La batalla de la banda ancha en Europa

LONDRES – Entre los muchos desafíos a que se enfrenta la nueva Comisión Europea está determinar cómo proporcionar acceso a Internet de banda ancha ultrápido a los quinientos millones de residentes de la Unión Europea sin aumentar los impuestos o llevar a la quiebra a las empresas de telecomunicaciones del continente. Este imperativo ha conducido a que muchas personas exijan mayores contribuciones de gigantes de Internet como Google, Netflix y Facebook, a los que frecuentemente se crítica por no hacer suficientes esfuerzos –e incluso se ataca y califica como “ventajistas” decididos a saquear los activos y mercados europeos. ¿Tienen fundamentos estas críticas?

En resumen, no. La realidad es que las compañías de Internet más importantes –la mayoría de las cuales tienen su sede en Estados Unidos– ya están contribuyendo con miles de millones de dólares al establecimiento y mantenimiento de las redes y centros de información que son esenciales para el funcionamiento de Internet.

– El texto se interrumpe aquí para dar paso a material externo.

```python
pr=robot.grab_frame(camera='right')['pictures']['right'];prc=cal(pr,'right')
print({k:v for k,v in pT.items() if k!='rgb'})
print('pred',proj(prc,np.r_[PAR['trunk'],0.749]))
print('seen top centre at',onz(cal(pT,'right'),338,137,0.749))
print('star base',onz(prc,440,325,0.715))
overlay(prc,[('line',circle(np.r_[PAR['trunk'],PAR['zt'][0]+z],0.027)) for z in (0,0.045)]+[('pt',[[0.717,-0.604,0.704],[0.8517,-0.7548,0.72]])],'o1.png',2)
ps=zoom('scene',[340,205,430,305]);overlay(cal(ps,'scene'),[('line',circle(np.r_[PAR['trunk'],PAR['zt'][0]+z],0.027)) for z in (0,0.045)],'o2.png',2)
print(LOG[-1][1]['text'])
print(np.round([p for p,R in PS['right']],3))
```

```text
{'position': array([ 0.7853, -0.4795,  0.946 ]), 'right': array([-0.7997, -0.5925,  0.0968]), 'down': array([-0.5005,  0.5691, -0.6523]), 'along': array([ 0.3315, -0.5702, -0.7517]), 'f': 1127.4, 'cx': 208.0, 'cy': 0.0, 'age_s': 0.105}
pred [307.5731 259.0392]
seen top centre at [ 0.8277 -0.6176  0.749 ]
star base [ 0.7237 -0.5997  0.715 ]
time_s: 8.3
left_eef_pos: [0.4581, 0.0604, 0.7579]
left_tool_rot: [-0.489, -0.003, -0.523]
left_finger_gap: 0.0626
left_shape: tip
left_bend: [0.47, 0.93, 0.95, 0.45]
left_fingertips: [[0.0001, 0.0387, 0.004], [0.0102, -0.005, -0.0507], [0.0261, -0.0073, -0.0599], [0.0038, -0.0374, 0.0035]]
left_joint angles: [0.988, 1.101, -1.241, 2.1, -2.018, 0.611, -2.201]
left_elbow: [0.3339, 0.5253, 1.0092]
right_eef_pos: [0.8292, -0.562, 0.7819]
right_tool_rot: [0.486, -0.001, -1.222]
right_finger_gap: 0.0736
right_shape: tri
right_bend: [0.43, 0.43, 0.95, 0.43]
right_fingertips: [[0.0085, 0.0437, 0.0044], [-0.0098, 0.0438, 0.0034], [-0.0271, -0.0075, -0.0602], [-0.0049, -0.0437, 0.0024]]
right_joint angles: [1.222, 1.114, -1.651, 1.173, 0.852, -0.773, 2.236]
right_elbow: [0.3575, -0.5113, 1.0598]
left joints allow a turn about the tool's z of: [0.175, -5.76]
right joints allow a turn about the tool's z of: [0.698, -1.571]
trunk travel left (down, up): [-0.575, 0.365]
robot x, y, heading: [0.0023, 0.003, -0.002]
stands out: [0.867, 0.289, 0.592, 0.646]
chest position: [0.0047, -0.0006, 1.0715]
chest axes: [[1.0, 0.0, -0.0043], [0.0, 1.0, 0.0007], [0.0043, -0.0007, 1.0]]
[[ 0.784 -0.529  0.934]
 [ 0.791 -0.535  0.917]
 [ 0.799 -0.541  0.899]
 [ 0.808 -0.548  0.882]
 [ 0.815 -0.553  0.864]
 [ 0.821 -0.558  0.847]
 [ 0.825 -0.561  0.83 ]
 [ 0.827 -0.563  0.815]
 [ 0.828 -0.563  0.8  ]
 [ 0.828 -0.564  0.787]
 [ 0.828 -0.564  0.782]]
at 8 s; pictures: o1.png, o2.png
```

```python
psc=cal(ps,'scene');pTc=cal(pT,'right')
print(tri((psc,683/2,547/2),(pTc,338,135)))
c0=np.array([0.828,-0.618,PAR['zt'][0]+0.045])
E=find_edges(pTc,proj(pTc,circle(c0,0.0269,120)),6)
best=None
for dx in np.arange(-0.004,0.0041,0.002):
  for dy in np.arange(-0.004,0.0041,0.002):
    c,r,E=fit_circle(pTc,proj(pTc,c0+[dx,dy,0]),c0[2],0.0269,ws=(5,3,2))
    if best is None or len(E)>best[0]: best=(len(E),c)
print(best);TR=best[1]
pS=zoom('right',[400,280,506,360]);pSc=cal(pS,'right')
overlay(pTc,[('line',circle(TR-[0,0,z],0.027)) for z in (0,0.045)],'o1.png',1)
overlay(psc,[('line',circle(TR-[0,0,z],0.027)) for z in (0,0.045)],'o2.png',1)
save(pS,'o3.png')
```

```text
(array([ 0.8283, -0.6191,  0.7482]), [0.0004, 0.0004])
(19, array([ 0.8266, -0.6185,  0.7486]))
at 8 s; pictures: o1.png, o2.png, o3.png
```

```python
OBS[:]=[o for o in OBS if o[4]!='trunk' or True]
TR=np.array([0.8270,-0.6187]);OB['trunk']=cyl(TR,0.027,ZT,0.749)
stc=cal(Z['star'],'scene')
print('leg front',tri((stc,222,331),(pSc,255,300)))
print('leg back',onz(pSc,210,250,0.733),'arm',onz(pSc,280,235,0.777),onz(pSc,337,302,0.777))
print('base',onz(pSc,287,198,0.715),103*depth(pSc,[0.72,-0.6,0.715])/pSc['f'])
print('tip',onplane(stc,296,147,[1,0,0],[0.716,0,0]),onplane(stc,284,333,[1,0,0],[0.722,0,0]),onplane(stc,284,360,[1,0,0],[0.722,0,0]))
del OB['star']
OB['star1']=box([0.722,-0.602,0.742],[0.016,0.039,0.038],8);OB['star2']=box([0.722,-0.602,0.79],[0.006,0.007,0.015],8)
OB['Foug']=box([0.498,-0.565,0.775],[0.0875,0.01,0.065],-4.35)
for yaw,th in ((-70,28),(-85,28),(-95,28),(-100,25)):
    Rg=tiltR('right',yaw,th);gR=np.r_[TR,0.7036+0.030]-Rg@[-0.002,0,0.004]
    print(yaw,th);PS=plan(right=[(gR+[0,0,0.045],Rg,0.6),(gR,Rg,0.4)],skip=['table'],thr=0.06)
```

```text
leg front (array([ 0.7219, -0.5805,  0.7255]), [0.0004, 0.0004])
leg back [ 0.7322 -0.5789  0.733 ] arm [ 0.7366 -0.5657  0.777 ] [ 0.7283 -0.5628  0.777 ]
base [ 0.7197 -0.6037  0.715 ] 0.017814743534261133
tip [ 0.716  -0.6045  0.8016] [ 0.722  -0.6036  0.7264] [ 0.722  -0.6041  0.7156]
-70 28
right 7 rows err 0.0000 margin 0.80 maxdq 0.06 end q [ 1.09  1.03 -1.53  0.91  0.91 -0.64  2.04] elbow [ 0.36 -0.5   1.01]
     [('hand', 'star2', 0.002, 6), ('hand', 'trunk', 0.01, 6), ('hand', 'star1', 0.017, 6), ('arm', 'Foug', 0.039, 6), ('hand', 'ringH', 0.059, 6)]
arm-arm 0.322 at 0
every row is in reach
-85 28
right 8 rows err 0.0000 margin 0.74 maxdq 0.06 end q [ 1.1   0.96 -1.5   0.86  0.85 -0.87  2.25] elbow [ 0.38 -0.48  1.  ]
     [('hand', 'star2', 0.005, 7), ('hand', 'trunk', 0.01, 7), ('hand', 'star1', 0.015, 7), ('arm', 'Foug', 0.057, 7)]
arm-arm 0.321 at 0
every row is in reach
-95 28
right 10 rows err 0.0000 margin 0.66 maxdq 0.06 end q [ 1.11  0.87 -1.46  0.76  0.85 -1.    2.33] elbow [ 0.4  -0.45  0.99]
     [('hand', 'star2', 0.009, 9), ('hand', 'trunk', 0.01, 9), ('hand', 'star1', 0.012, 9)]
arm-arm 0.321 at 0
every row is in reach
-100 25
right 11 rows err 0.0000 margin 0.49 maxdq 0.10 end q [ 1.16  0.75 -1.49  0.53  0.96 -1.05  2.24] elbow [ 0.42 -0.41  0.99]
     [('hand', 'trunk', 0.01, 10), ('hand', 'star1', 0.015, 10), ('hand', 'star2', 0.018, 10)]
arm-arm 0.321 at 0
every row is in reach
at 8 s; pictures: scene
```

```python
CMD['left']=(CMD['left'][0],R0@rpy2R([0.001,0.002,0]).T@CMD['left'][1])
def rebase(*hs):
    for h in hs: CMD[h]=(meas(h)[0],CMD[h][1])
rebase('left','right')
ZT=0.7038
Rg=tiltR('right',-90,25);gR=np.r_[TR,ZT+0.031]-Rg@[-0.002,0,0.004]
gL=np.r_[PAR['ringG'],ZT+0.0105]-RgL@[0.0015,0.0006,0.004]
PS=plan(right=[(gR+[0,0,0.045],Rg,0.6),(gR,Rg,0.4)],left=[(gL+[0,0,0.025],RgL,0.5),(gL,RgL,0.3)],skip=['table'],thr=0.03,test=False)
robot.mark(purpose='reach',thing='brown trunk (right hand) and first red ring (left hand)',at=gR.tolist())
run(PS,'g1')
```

De hecho, estas empresas invirtieron directamente más de 75.000 millones de euros (cien mil millones de dólares) en infraestructura para Internet en los últimos tres años y su gasto aumentó aproximadamente un 10% al año en este periodo. Además, participaron en consorcios que invirtieron más de 500 millones de euros para instalar un cable de fibra óptica submarino a través del Pacífico, que ha estado en funcionamiento desde 2010, y un cable de 8.300 kilómetros (5.200 millas) desde el sureste de Asia hasta Japón que empezó a funcionar el año pasado.